她伸袖子穿上,“还挺合适。”站在客厅里,望着乾启说:“既然已经做好,我就收了。给钱,你肯定也不要,改天我还人情给你,帮你掌眼买个好东西。”
乾启生硬地点头,望着她。
本是清艳的人,穿上这种亮色,那真是华贵绝丽,比自己想像中还漂亮,还好看。可是他的心里,却渐渐地冒出苦涩来。想笑,却连一个笑也挤不出,木呐地说:“我刚想起来还有事,看到你没事我就放心了。就不陪你吃饭,我先走了。”
“哦,那好,你去忙。”宝珠也不拦他,开了门送他出去。
乾启一路开着车,心里,乱的不得了。最后想了想,开车找向诚去了。
向诚还在睡觉,床边一动,他就被人粗暴地晃醒了。
睁开眼一看是乾启,他立刻用被子捂上头,“车都被你开走了又想要什么?你现在别在我面前出现,我看见你太痛苦。”

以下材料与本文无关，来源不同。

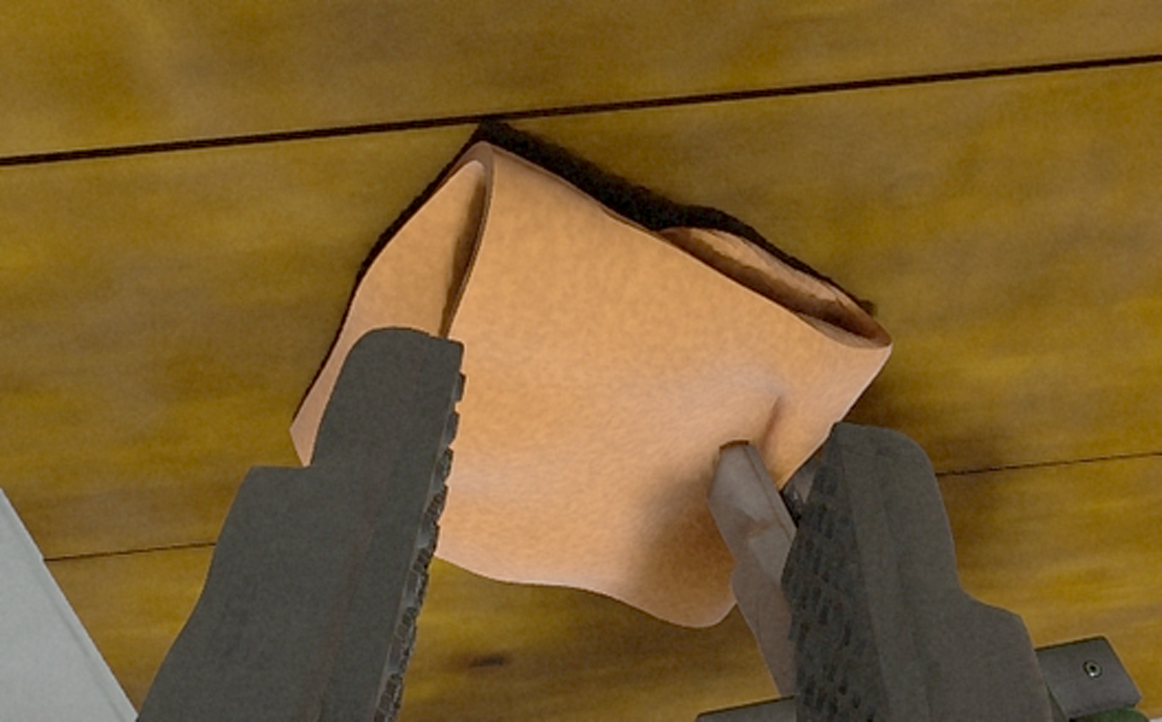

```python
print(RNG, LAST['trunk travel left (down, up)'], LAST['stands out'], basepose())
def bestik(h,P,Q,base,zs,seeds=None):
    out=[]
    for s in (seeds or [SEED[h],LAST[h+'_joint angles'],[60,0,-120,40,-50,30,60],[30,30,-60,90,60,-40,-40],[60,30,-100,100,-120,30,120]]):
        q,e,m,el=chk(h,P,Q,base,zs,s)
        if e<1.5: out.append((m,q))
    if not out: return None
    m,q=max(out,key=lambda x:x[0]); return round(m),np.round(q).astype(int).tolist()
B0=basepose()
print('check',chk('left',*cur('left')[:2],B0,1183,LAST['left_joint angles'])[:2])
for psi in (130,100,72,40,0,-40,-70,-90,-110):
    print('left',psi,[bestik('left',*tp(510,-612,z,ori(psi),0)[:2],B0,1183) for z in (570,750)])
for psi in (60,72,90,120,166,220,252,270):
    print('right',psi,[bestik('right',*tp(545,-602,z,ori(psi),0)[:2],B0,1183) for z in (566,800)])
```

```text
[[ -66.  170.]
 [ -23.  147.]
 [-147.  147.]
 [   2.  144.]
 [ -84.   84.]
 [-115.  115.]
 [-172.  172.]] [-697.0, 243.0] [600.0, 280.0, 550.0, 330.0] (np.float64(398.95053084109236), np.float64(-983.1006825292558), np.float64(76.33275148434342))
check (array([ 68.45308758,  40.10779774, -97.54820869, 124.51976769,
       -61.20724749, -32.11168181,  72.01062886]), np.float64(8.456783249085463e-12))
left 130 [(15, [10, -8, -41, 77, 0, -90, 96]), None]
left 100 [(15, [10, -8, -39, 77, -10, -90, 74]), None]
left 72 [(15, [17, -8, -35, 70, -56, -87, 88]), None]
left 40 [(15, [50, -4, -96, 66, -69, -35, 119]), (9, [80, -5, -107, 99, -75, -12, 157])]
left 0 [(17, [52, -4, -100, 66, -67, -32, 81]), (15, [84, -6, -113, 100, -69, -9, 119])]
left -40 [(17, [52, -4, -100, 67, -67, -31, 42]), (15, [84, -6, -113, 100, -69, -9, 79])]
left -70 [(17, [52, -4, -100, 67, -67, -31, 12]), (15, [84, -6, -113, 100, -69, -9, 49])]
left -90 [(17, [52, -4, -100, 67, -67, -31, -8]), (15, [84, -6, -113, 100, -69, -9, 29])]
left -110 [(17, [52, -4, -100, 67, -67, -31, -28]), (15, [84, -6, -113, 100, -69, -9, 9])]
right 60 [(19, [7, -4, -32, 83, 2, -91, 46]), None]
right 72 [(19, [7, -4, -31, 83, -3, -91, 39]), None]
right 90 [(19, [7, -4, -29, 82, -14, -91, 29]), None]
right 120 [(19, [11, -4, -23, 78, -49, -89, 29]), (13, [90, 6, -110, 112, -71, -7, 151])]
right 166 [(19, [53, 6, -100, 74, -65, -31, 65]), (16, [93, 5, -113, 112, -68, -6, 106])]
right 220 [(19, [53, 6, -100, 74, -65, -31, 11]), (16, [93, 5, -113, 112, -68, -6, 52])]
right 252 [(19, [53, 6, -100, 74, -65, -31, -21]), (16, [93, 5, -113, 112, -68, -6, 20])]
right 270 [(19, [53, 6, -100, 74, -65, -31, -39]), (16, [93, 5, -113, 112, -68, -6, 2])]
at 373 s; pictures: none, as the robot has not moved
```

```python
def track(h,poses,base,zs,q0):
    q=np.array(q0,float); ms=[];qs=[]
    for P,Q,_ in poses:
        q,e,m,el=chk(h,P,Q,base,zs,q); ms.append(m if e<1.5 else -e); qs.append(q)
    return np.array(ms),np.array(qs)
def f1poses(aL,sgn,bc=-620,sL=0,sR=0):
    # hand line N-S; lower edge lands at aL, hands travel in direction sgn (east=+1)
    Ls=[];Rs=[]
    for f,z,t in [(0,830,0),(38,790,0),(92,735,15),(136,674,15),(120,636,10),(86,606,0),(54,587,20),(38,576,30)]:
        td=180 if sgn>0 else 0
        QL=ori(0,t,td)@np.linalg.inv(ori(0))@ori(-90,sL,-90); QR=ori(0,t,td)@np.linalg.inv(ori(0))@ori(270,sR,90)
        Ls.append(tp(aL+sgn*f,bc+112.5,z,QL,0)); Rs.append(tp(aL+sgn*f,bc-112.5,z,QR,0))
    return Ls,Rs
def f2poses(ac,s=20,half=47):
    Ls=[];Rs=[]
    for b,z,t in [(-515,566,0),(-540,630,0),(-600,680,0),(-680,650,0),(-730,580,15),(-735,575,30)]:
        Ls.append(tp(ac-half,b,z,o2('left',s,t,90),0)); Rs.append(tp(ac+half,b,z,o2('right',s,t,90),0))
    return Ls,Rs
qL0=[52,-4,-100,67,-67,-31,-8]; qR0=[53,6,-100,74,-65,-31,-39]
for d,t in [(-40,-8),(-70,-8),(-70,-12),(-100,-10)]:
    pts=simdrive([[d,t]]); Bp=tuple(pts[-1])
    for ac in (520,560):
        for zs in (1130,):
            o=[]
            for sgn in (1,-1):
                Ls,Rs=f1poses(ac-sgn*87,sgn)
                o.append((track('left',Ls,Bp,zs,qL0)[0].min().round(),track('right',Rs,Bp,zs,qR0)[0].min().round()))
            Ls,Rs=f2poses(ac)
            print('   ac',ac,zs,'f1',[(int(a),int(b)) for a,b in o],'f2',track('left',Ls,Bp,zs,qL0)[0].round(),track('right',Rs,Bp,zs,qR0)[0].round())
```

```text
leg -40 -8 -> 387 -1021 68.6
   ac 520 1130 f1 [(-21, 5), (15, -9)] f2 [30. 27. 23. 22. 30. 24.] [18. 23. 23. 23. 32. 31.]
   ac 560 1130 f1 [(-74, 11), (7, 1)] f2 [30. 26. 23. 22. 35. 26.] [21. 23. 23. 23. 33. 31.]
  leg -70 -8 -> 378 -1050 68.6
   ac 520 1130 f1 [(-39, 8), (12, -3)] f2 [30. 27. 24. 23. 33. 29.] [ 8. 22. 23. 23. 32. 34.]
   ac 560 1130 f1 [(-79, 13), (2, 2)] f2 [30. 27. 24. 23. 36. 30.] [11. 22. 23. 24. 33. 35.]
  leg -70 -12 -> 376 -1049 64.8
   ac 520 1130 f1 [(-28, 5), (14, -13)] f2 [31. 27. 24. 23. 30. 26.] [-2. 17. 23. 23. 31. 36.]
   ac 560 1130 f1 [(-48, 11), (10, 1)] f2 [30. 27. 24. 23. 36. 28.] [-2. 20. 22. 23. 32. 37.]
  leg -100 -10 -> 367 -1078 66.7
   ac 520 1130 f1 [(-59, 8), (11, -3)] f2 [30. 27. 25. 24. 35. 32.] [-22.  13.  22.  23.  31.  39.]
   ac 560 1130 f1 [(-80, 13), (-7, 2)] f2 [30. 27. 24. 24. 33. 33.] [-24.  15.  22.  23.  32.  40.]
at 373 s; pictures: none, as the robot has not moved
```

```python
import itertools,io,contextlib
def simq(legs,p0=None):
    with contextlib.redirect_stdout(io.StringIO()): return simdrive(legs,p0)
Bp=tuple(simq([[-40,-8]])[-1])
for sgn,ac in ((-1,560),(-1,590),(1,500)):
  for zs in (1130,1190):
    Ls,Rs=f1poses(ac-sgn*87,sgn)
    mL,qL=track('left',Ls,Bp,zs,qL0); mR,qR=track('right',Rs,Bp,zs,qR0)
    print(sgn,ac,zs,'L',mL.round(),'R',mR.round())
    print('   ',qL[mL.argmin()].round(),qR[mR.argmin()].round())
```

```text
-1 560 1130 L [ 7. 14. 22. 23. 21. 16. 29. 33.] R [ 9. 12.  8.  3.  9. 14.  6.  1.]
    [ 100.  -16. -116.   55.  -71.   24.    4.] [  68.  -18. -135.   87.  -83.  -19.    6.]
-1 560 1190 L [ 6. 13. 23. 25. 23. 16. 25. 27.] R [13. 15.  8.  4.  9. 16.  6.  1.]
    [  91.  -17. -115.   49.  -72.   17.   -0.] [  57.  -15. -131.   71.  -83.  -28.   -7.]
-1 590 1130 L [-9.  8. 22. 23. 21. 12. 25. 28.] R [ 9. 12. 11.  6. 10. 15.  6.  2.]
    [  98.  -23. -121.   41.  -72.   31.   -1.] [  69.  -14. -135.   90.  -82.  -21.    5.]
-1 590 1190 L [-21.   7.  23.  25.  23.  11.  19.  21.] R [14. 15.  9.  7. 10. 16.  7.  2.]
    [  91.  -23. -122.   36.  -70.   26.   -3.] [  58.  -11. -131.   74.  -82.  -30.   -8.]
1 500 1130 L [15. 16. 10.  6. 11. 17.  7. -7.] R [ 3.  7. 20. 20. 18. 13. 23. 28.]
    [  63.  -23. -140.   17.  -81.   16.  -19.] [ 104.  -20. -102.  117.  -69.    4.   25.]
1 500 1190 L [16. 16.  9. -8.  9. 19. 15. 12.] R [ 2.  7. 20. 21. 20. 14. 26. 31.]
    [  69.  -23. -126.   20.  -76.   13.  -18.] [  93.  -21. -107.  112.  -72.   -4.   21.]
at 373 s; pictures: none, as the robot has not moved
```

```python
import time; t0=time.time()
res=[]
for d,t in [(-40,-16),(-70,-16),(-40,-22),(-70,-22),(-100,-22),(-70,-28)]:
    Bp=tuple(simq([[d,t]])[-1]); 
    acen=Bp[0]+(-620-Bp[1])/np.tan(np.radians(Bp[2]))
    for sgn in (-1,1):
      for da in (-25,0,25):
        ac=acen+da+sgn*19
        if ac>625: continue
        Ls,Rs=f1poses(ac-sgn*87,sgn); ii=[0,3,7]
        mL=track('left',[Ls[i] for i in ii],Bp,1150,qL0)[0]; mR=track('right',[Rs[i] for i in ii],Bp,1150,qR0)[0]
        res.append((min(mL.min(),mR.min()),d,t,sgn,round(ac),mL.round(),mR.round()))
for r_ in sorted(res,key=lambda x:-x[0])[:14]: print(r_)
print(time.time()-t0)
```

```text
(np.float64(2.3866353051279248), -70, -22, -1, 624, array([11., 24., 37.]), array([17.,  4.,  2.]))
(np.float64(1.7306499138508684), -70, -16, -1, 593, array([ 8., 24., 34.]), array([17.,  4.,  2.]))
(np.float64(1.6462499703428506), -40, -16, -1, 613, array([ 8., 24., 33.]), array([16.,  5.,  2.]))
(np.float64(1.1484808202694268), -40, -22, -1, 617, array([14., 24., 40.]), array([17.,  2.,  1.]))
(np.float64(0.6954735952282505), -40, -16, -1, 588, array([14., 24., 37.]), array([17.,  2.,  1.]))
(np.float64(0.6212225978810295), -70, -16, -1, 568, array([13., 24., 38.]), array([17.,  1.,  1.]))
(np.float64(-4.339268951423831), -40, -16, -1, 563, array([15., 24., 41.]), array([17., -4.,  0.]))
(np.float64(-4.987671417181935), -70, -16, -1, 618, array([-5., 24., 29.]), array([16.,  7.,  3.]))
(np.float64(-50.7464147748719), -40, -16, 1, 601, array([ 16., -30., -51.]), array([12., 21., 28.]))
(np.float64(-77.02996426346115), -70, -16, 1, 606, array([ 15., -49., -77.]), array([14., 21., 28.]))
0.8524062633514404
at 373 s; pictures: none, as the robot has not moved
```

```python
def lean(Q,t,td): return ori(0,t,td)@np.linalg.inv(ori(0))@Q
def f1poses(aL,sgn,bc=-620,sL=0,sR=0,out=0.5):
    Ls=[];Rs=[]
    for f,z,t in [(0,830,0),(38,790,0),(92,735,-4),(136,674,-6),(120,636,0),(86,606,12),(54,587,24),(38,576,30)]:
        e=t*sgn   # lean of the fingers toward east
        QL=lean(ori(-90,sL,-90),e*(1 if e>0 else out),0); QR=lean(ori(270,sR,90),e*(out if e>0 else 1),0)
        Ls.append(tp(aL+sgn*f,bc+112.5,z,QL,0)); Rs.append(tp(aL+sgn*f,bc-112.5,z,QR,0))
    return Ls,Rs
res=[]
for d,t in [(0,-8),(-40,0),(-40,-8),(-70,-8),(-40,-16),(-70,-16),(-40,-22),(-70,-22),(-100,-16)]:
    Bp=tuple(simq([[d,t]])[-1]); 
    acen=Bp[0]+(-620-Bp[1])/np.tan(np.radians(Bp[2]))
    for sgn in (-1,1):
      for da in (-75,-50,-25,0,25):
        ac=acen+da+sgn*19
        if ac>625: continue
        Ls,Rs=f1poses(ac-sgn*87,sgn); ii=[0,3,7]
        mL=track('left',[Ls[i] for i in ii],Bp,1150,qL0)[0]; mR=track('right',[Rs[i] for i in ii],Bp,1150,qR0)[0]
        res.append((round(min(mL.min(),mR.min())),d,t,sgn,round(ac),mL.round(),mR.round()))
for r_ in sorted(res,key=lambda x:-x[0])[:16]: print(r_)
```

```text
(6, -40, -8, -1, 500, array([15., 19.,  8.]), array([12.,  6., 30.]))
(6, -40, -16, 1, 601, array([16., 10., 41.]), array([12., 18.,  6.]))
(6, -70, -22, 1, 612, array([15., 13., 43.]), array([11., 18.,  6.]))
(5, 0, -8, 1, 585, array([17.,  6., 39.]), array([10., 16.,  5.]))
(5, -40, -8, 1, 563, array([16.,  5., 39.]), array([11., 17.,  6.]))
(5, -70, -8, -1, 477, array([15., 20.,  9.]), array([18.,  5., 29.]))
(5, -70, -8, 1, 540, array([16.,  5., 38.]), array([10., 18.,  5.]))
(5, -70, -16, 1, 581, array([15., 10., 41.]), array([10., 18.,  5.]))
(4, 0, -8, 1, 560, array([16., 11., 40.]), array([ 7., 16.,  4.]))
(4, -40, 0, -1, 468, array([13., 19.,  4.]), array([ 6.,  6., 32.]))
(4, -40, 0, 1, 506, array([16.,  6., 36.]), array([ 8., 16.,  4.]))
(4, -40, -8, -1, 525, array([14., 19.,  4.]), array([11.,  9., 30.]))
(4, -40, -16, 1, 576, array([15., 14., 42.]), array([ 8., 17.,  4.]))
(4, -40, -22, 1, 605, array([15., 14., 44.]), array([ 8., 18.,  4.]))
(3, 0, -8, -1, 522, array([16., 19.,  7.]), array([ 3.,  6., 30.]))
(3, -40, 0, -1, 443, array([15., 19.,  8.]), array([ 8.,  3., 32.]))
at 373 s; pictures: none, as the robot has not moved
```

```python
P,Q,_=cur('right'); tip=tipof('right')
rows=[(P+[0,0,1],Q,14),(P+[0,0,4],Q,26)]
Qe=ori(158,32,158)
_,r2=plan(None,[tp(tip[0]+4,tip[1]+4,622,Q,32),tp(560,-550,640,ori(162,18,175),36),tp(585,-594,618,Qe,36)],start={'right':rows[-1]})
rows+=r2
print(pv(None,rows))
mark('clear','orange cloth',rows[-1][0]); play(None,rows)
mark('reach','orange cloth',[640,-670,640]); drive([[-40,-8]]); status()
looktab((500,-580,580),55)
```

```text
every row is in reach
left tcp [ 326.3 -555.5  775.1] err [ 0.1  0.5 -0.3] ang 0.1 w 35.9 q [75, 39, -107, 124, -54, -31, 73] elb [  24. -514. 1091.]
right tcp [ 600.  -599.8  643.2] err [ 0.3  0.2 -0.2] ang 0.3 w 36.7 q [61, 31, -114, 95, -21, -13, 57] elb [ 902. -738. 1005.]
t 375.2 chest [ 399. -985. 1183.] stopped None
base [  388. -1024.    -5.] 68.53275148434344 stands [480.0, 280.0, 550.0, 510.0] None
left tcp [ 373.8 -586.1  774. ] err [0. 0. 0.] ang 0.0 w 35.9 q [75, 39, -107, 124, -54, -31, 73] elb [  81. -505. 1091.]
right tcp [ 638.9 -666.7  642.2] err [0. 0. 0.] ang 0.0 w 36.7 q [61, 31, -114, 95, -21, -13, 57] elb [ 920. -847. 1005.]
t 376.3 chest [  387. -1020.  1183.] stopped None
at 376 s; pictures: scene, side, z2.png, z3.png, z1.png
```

乾启的声音飘忽着传来:“你到我家去,我那几辆车?你看上哪辆?都可以开走。”
向诚一把拉下被子,翻身而起:“你怎么了?平时最宝贵你那几辆车,不是说都是你老婆吗?!”
乾启心里默默说,“我现在想要一个真老婆。”
“好久没见周达了,他最近在干吗?上次吃饭见他,带的那女的,还跟着他吗?”乾启问。
向诚更是狐疑,“你怎么了?”
“问你就说!”乾启不耐,这才想起来大衣都没脱,站起来大衣一脱,一把甩到向诚的床上。
带着压抑的怒火。
向诚愕然,这人平时最爱漂亮了,车呀,衣服呀,千万不敢碰他的。今天脾气不好,还是顺着他,想了想说:“啊,那个女的,好像听说跑路了。不过他又泡上一个新的,比上次那个还漂亮。听说,才养起来没多久。”
“养到哪儿了?”乾启语气像派出所的。